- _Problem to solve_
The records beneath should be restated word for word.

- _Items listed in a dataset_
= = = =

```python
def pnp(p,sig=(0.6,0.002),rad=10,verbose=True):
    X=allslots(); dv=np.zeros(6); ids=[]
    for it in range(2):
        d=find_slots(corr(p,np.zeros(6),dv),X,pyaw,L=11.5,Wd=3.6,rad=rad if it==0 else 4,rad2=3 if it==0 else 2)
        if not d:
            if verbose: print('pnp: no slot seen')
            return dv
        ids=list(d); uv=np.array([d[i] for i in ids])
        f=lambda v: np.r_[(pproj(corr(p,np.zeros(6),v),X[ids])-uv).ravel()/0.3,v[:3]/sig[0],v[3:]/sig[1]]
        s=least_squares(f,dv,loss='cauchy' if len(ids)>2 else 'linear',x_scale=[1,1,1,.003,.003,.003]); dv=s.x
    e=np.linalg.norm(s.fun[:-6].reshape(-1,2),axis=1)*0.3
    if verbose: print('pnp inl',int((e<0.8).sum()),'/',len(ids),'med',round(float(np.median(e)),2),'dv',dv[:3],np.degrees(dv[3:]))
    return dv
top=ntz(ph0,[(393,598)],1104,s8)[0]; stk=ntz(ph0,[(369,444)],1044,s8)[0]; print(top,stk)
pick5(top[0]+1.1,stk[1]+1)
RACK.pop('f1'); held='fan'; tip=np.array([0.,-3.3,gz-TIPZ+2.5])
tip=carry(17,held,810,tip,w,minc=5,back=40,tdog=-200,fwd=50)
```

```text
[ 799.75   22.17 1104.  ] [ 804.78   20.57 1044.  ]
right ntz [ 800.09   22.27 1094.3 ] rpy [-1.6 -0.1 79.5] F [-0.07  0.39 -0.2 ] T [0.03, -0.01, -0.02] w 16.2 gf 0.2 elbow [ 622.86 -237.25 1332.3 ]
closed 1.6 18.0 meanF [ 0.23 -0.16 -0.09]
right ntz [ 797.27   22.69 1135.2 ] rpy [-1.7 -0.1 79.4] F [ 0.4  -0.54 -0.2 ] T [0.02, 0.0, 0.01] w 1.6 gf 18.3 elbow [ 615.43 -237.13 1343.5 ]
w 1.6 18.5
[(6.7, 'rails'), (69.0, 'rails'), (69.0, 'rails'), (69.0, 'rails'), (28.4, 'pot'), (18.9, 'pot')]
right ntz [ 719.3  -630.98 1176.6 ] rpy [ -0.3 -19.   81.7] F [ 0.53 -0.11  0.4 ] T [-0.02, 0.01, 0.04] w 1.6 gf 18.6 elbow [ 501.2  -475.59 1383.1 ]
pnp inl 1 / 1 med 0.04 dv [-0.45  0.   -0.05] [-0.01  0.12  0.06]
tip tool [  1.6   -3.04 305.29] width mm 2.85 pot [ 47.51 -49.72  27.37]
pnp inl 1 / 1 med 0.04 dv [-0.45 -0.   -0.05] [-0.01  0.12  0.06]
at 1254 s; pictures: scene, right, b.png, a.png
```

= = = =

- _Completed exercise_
```python
def pnp(p,sig=(0.6,0.002),rad=10,verbose=True):
    X=allslots(); dv=np.zeros(6); ids=[]
    for it in range(2):
        d=find_slots(corr(p,np.zeros(6),dv),X,pyaw,L=11.5,Wd=3.6,rad=rad if it==0 else 4,rad2=3 if it==0 else 2)
        if not d:
            if verbose: print('pnp: no slot seen')
            return dv
        ids=list(d); uv=np.array([d[i] for i in ids])
        f=lambda v: np.r_[(pproj(corr(p,np.zeros(6),v),X[ids])-uv).ravel()/0.3,v[:3]/sig[0],v[3:]/sig[1]]
        s=least_squares(f,dv,loss='cauchy' if len(ids)>2 else 'linear',x_scale=[1,1,1,.003,.003,.003]); dv=s.x
    e=np.linalg.norm(s.fun[:-6].reshape(-1,2),axis=1)*0.3
    if verbose: print('pnp inl',int((e<0.8).sum()),'/',len(ids),'med',round(float(np.median(e)),2),'dv',dv[:3],np.degrees(dv[3:]))
    return dv
top=ntz(ph0,[(393,598)],1104,s8)[0]; stk=ntz(ph0,[(369,444)],1044,s8)[0]; print(top,stk)
pick5(top[0]+1.1,stk[1]+1)
RACK.pop('f1'); held='fan'; tip=np.array([0.,-3.3,gz-TIPZ+2.5])
tip=carry(17,held,810,tip,w,minc=5,back=40,tdog=-200,fwd=50)
```

```text
[ 799.75   22.17 1104.  ] [ 804.78   20.57 1044.  ]
right ntz [ 800.09   22.27 1094.3 ] rpy [-1.6 -0.1 79.5] F [-0.07  0.39 -0.2 ] T [0.03, -0.01, -0.02] w 16.2 gf 0.2 elbow [ 622.86 -237.25 1332.3 ]
closed 1.6 18.0 meanF [ 0.23 -0.16 -0.09]
right ntz [ 797.27   22.69 1135.2 ] rpy [-1.7 -0.1 79.4] F [ 0.4  -0.54 -0.2 ] T [0.02, 0.0, 0.01] w 1.6 gf 18.3 elbow [ 615.43 -237.13 1343.5 ]
w 1.6 18.5
[(6.7, 'rails'), (69.0, 'rails'), (69.0, 'rails'), (69.0, 'rails'), (28.4, 'pot'), (18.9, 'pot')]
right ntz [ 719.3  -630.98 1176.6 ] rpy [ -0.3 -19.   81.7] F [ 0.53 -0.11  0.4 ] T [-0.02, 0.01, 0.04] w 1.6 gf 18.6 elbow [ 501.2  -475.59 1383.1 ]
pnp inl 1 / 1 med 0.04 dv [-0.45  0.   -0.05] [-0.01  0.12  0.06]
tip tool [  1.6   -3.04 305.29] width mm 2.85 pot [ 47.51 -49.72  27.37]
pnp inl 1 / 1 med 0.04 dv [-0.45 -0.   -0.05] [-0.01  0.12  0.06]
at 1254 s; pictures: scene, right, b.png, a.png
```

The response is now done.